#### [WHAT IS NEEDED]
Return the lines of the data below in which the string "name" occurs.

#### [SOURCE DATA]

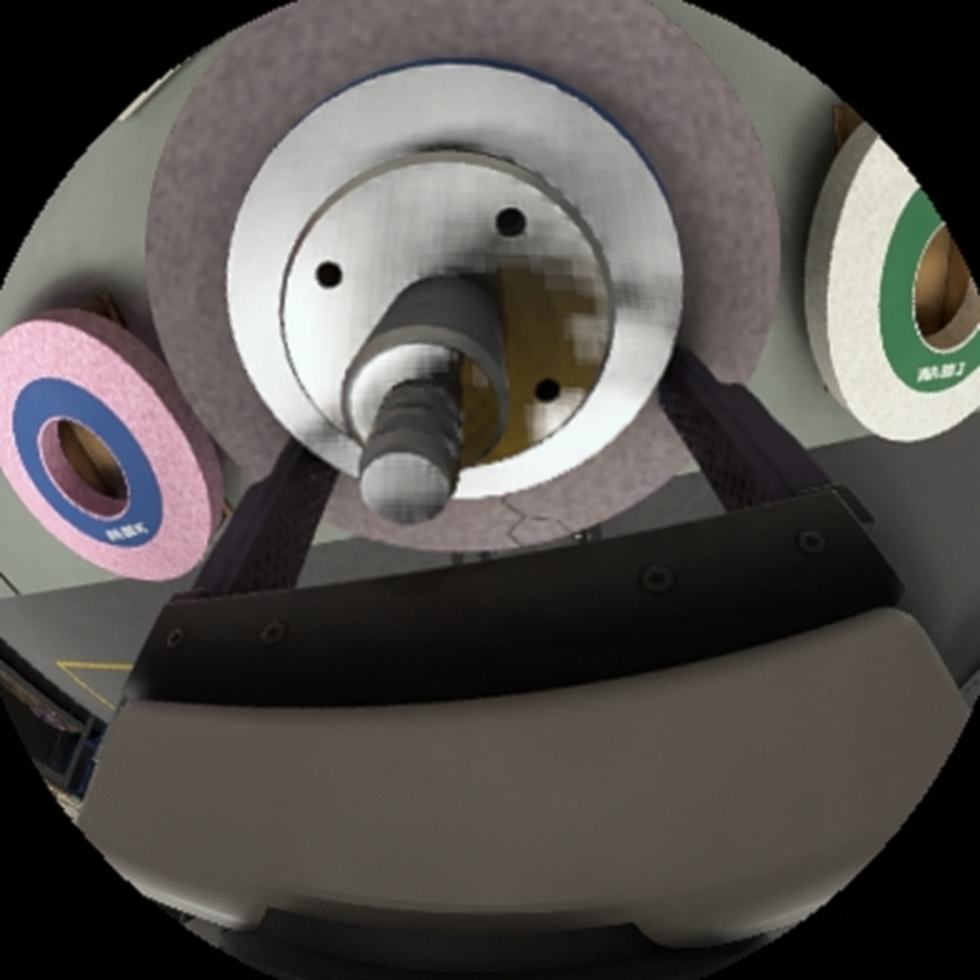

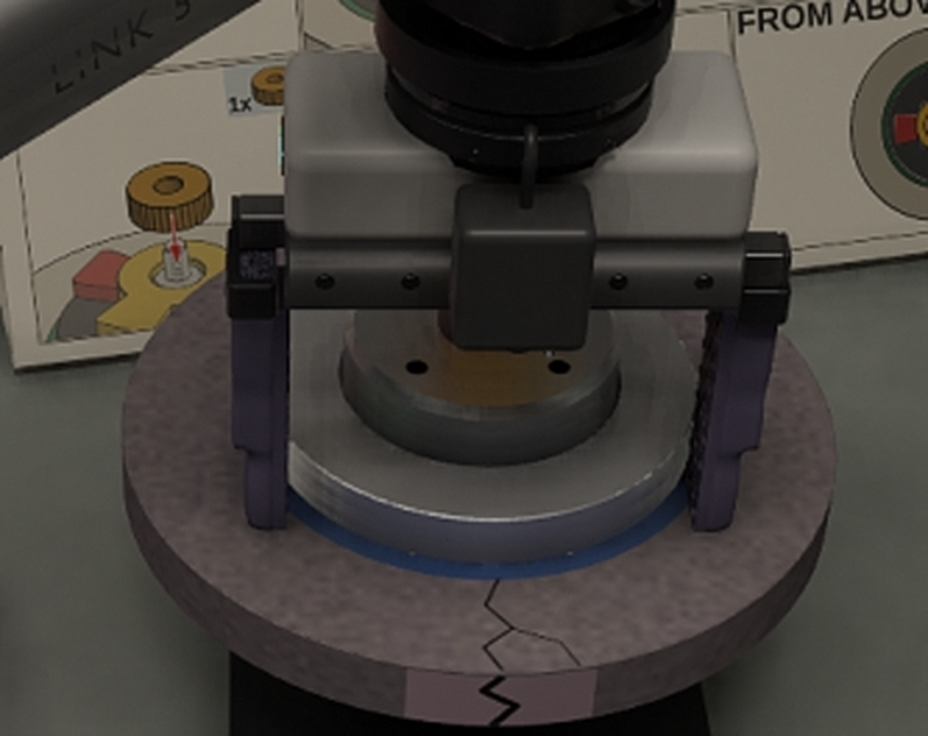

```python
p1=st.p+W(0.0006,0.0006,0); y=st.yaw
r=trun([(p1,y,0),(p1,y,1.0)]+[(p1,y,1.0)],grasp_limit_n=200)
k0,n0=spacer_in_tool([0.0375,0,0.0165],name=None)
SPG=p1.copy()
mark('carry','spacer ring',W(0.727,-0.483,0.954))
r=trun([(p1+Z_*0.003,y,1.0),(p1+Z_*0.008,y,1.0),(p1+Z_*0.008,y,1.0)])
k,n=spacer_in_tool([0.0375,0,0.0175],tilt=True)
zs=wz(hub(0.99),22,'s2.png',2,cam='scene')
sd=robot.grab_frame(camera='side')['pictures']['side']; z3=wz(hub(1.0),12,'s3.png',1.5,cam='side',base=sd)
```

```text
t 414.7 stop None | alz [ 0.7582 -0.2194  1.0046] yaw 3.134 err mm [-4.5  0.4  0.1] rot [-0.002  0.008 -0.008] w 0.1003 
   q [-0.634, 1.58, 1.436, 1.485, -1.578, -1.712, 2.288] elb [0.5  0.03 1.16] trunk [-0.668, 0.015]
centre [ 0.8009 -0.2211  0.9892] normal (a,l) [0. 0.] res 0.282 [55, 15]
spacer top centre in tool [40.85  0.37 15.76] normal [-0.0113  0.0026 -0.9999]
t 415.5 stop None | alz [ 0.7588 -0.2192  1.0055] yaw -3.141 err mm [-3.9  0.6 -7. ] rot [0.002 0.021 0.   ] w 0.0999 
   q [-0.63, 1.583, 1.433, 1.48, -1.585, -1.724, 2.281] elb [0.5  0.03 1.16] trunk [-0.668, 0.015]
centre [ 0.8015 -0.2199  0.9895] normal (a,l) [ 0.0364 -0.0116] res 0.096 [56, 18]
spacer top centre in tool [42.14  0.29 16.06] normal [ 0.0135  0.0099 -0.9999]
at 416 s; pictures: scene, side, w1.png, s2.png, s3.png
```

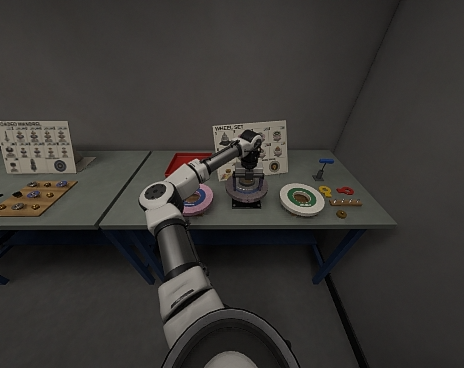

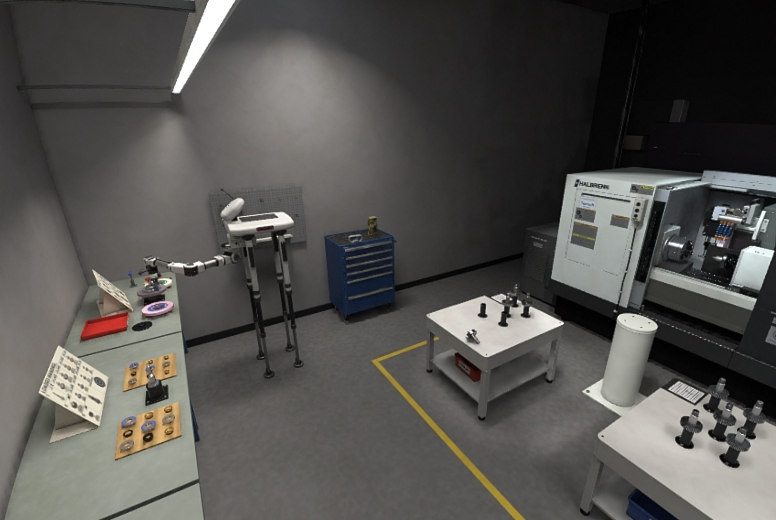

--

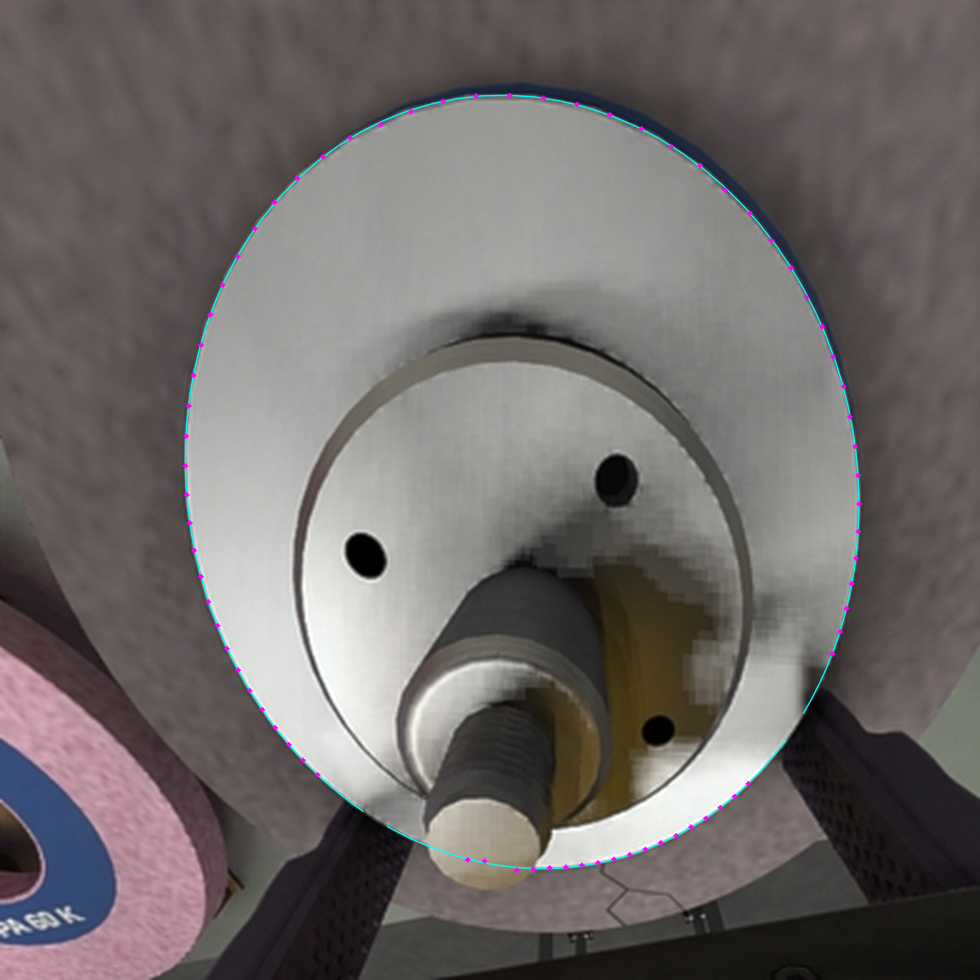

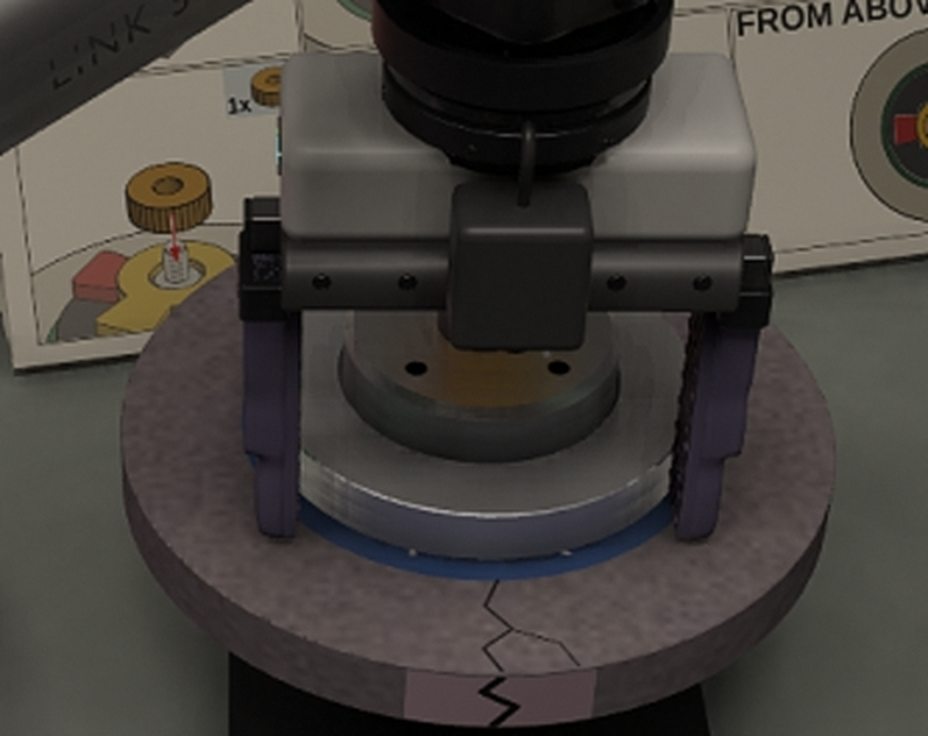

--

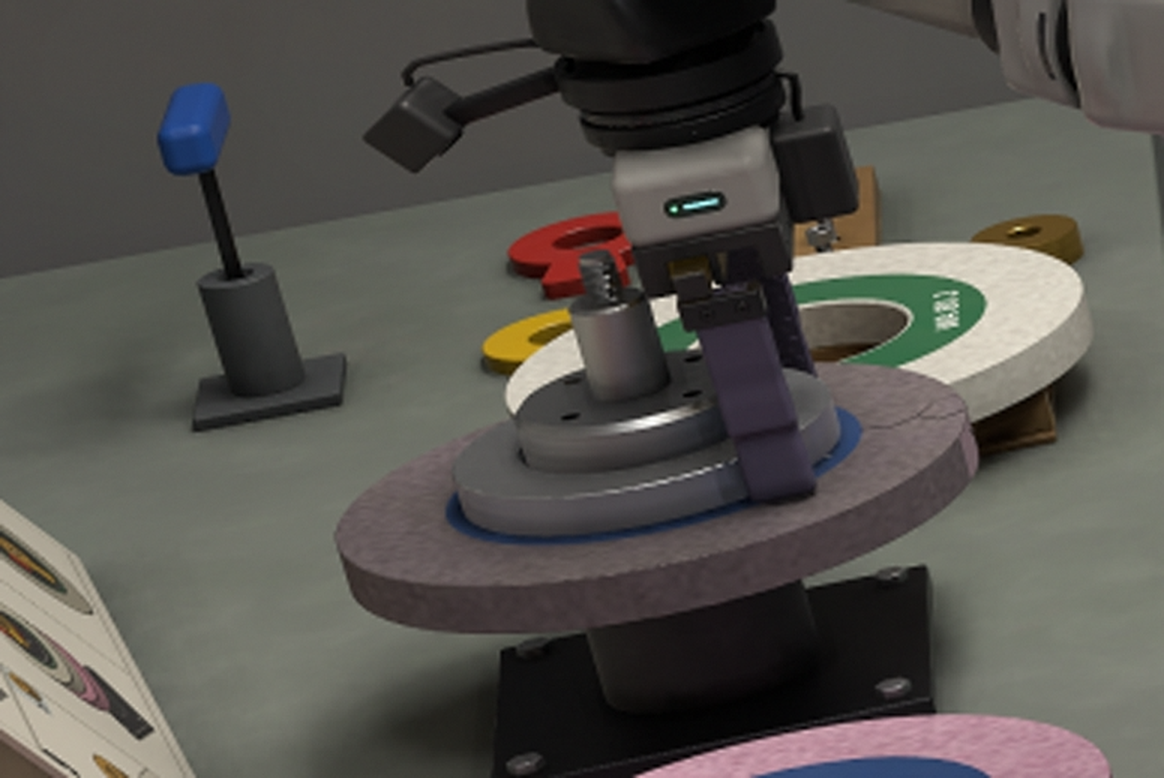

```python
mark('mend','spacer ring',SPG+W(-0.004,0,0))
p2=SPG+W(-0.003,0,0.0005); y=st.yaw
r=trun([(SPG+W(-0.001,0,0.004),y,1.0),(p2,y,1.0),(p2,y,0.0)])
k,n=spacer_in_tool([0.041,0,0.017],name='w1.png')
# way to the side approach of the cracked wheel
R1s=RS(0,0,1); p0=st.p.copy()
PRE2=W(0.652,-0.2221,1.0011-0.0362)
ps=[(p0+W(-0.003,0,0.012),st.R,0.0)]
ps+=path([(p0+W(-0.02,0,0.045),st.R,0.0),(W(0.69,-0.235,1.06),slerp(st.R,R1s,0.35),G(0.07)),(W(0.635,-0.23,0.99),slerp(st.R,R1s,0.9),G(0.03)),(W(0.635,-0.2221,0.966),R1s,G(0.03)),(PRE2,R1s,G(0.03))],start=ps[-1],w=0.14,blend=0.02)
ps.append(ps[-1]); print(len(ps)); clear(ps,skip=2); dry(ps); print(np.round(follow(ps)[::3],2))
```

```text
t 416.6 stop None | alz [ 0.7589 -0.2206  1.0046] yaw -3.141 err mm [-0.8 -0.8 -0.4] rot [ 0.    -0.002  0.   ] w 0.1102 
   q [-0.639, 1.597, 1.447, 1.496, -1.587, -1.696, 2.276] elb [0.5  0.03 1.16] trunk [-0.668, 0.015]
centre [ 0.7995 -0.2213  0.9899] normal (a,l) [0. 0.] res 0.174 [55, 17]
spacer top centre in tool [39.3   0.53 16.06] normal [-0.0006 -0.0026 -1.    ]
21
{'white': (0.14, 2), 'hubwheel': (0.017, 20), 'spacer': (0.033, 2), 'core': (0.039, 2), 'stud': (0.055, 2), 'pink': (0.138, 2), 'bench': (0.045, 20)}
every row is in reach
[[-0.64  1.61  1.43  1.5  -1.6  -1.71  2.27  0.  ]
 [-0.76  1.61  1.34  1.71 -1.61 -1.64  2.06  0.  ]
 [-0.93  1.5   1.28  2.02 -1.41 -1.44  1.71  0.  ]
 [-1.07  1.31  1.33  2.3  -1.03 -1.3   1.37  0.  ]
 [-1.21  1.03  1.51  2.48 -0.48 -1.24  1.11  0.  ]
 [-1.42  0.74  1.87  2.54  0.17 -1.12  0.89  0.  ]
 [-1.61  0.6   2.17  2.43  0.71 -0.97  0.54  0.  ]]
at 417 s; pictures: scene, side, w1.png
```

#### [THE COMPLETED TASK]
k0,n0=spacer_in_tool([0.0375,0,0.0165],name=None)
k,n=spacer_in_tool([0.041,0,0.017],name='w1.png')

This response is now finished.